Thursday, May 19, 2022

This Is Something That Never Seems to Make It Into Textbooks

I make a point of telling my students that African slaves were not just crossing the Atlantic but that there was also a large slave trade into the Muslim world, largely stopped by British imperialism  (and which was a state goal of it).  My wife and I have been watching a BBC series on the history of Africa.  The episode "Coasts and Conquest " says that about 14 million Africans were sold across the Indian Ocean.  That is more than the more generally known 12 million of the trans-Atlantic slave trade and they were going to similar jobs or as concubines (the Muslims took more females than men opposite of the Europeans).

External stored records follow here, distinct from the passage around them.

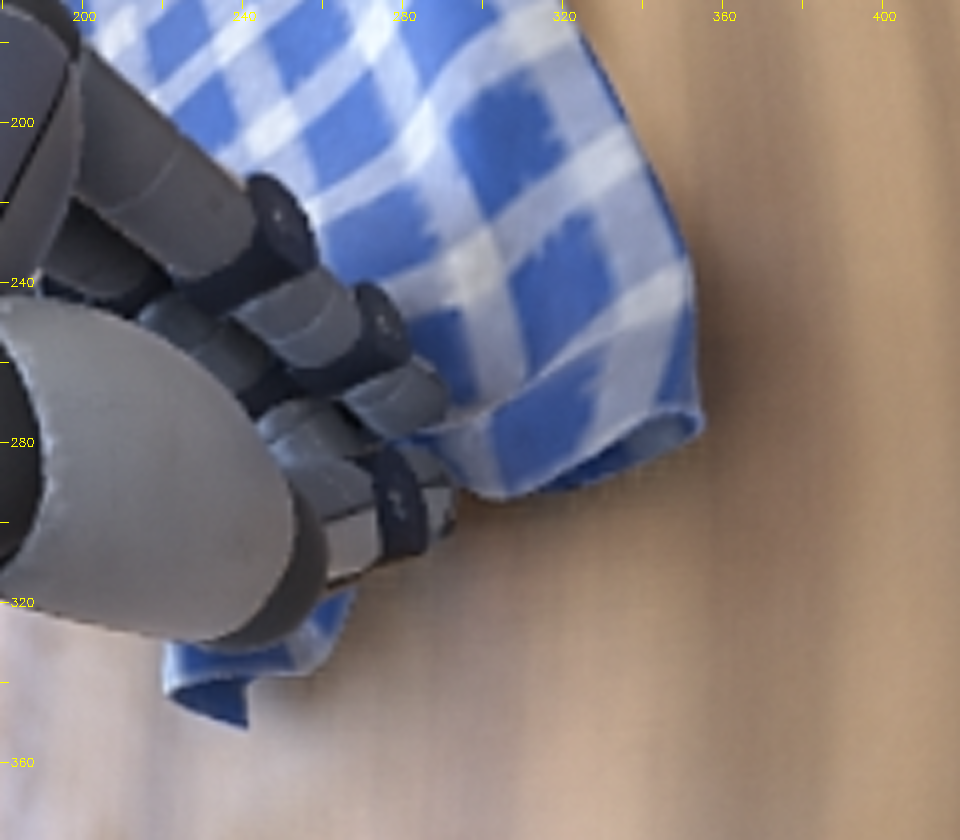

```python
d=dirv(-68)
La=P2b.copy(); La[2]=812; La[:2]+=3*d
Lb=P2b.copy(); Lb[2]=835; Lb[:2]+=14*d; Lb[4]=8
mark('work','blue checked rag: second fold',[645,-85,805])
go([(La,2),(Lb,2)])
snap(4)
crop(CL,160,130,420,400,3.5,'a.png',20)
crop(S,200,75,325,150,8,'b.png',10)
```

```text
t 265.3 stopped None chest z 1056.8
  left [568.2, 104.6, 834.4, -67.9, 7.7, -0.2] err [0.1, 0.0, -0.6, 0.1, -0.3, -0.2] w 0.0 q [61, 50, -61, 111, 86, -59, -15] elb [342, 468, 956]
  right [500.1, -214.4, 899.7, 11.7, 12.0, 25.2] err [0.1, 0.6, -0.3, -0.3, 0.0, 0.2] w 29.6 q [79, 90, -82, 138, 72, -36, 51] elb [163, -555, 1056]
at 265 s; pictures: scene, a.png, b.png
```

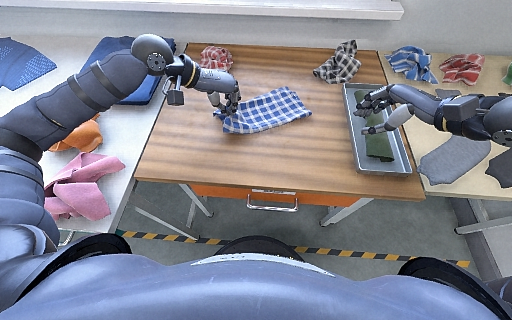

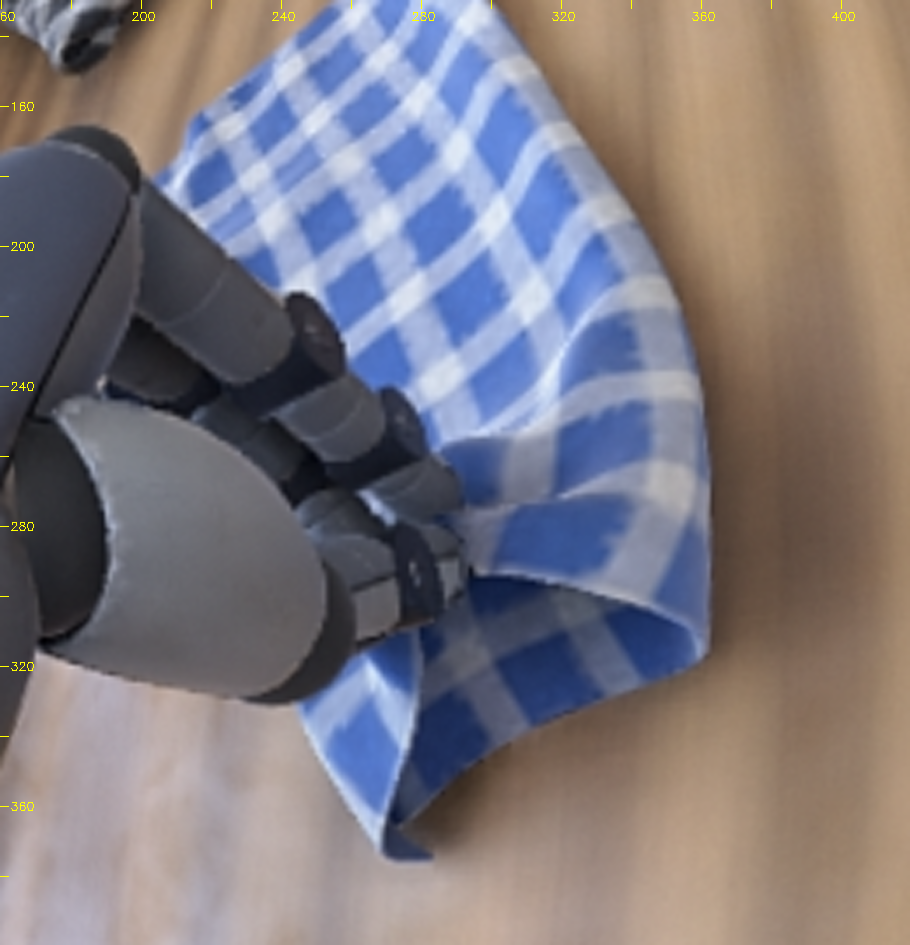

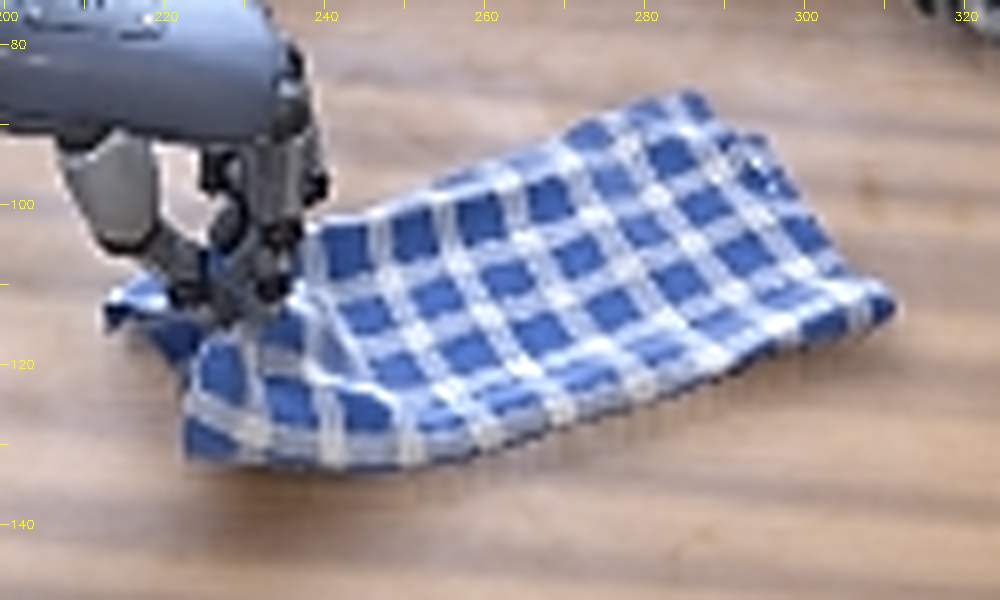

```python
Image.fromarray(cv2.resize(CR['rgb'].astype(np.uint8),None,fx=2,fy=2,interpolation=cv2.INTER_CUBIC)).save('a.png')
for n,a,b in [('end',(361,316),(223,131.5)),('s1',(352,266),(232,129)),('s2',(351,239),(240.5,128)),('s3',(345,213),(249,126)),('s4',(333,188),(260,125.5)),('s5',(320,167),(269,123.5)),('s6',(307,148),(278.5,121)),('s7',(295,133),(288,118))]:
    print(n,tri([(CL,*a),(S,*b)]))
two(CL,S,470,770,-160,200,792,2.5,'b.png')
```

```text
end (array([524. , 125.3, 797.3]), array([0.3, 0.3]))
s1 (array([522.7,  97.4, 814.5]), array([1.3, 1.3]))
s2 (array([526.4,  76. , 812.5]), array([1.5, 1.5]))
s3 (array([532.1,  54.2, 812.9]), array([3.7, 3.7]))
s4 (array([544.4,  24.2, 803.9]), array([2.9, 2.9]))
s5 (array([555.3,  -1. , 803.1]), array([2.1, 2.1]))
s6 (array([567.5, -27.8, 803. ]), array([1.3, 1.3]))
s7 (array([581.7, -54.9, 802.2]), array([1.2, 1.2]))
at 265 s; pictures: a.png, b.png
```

The supply mechanism was the same: Africans enslaving other Africans for sale.

One of the complaints about the transatlantic slave trade that is often used for the miserable state of Africa today was the enormous loss of young men.  However, my reading suggests that the losses of slaves were roughly the natural rate of growth for much of the slave trade period.  

In any case, the limiting factor in polygamous societies is the number of women.  The loss of men just means men need more wives.  The loss of women as on the Indian Ocean coast would be the real population bottleneck.

Is it not a little amazing how much slaves bought by Europeans gets so much attention while the even larger trade across the Indian Ocean does not?